Гурьев уже привычным жестом вскинул руку к папахе и пустил Серко в намёт. Потом, жалея коня, придержал, пошёл крупной рысью.
Не прошло и часа, как показались тыншейские курени. И одинокая женская фигурка, замершая на околице. Полюшка, подумал Гурьев. Замёрзла ведь, бедная. Голубка моя.
Гурьев подлетел к ней, соскочил с коня, раскинул с улыбкой руки. Пелагея упала к нему прямо на грудь:
– Яшенька! Вернулся!
– Обещал ведь, Полюшка.
– Обещал, обещал. Знаю. Ну, пойдём, родненький. Я ведь чуяла, что приедешь сегодня. Баню натопила!
– Колдовала, небось, - улыбнулся Гурьев, обнимая её.
– А то как же, - Пелагея спрятала лицо в отворотах его полушубка. - Идём уж…
Гурьев достал из седельной сумки набивную разноцветную шаль с шёлковой бахромой, купленную в Харбине, накинул на плечи Пелагее:
– На вот, Полюшка. Красуйся, голубка моя.
– Спасибо, Яшенька… Да не нужны мне подарки-то. Живой-невредимый вернулся, любушка мой, больше-то не бывает радости. Не обижал тебя Шлыков-то?
– Куда там, - рассмеялся Гурьев, - напугала ты его, видать, до икоты. Слова бедняга молвить не решался.
– Шутишь всё, охальник, - Пелагея впервые улыбнулась. - Идём же, соскучилась я досмерти!
Только теперь понял Гурьев, что тоже соскучился. И как соскучился. А ведь мне уезжать, и совсем скоро, подумал он. Как же я уеду?

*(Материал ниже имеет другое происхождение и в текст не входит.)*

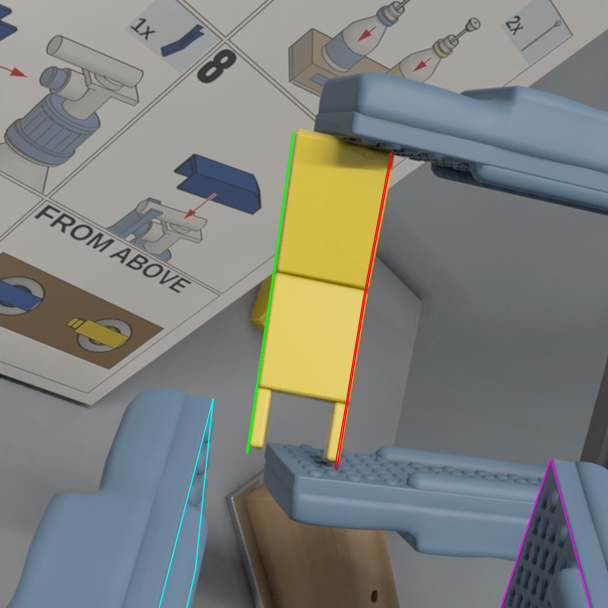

На следующее утро, провожая подводы с оружием дальше и видя, как обнимаются Гурьев с Шлыковым, станичники только головами качали. Кто ж таков наш Яков, подумал кузнец, если самого Шлыкова сумел… Кто ж таков-то он, Господи, надоумь?!

* * *

Видимо, вопрос этот не одного только кузнеца Тешкова и его семейство занимал. И не в одной лишь Тынше. В станице церкви своей пока не было, ездили обычно в Ургу или в Кули. Иногда и сам отец Никодим заезжал, если кто причаститься хотел или покойника соборовать. Вот и в это воскресенье - было тепло уже по-летнему, погода стояла - загляденье, - отправилась Марфа Тешкова в Усть-Кули. А возвратившись, вошла в избу, перекрестилась да и села мешком на пороге:
– Степан Акимыч! Батюшка! Яков-то наш…
– Чего опять!? - переполошился кузнец.
– Яков-то наш, - прошептала Тешкова и снова перекрестилась. - Царевич ведь он!

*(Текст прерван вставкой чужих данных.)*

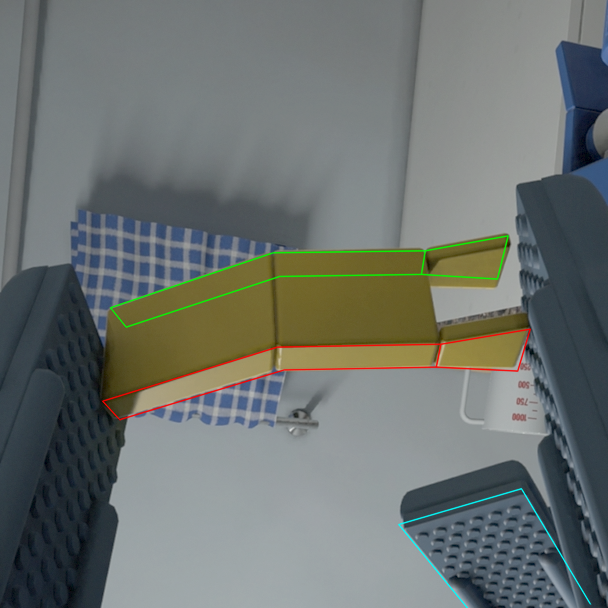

Степан Акимович молчал, наверное, минуту. А потом, не помня себя, заревел:
– Ты что плетёшь, дура?!? С тех пор, как Федька вернулся, совсем, старая, от радости с глузды съехала! Какой ещё царевич тебе?!?

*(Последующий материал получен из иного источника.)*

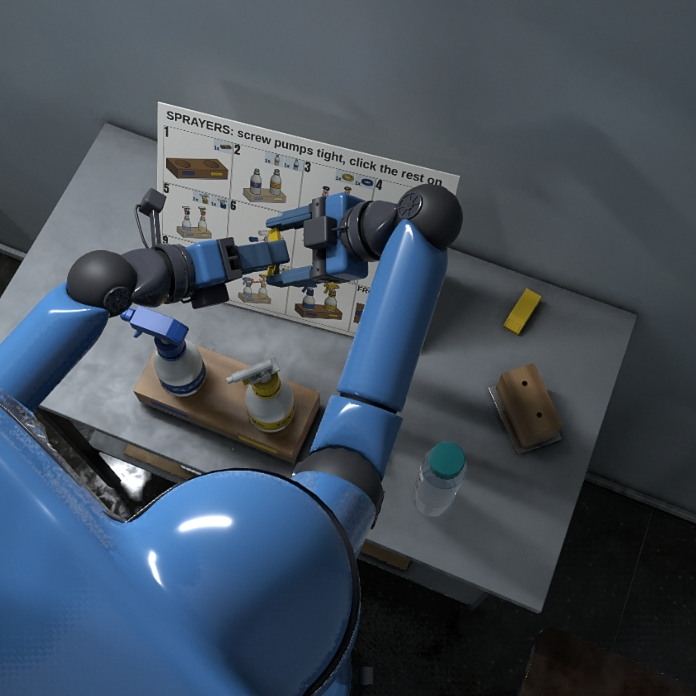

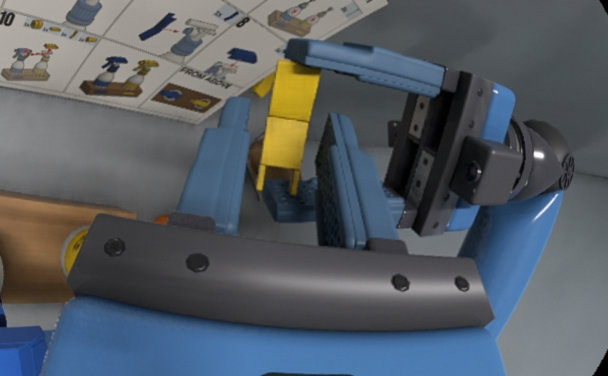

– А такой, - возвысила голос Марфа Титовна, так что Тешков поперхнулся, - никогда ведь слова поперёк не сказала мужу, а тут… - Такой!
– Какой ещё царевич тебе, окстись, Марфа, - почему-то шёпотом повторил Тешков. - Казнили ж их всех. Сколько годов-то тому…
– Это тех казнили. А он спасся, - твёрдо сказала женщина. - Да это ж не я, это в народе говорят!
– Что говорят?!
– Что спасся цесаревич-то. Нашлись, сказывают, добрые люди, приютили сироту, спрятали от супостата. А после грамоте выучили, про царскую кровь ему поведали. Вот он и ходит теперь по земле. С народом живёт, чтоб народ свой, значит, узнать поближе. Чем народ-то дышит. Сказывают, он таится до поры, чтоб не проведали большевики да все прочие, кому знать про то не надобно. Он всякому ремеслу обучается, наукам разным, языкам чужеземным, чтоб, значит, Россией править, как положено, как настоящему Царю Православному подобает…
– Марфа, - простонал кузнец. - Ну, что ж ты несёшь-то, дура-баба?! Царевич-то… Он хворый ведь был!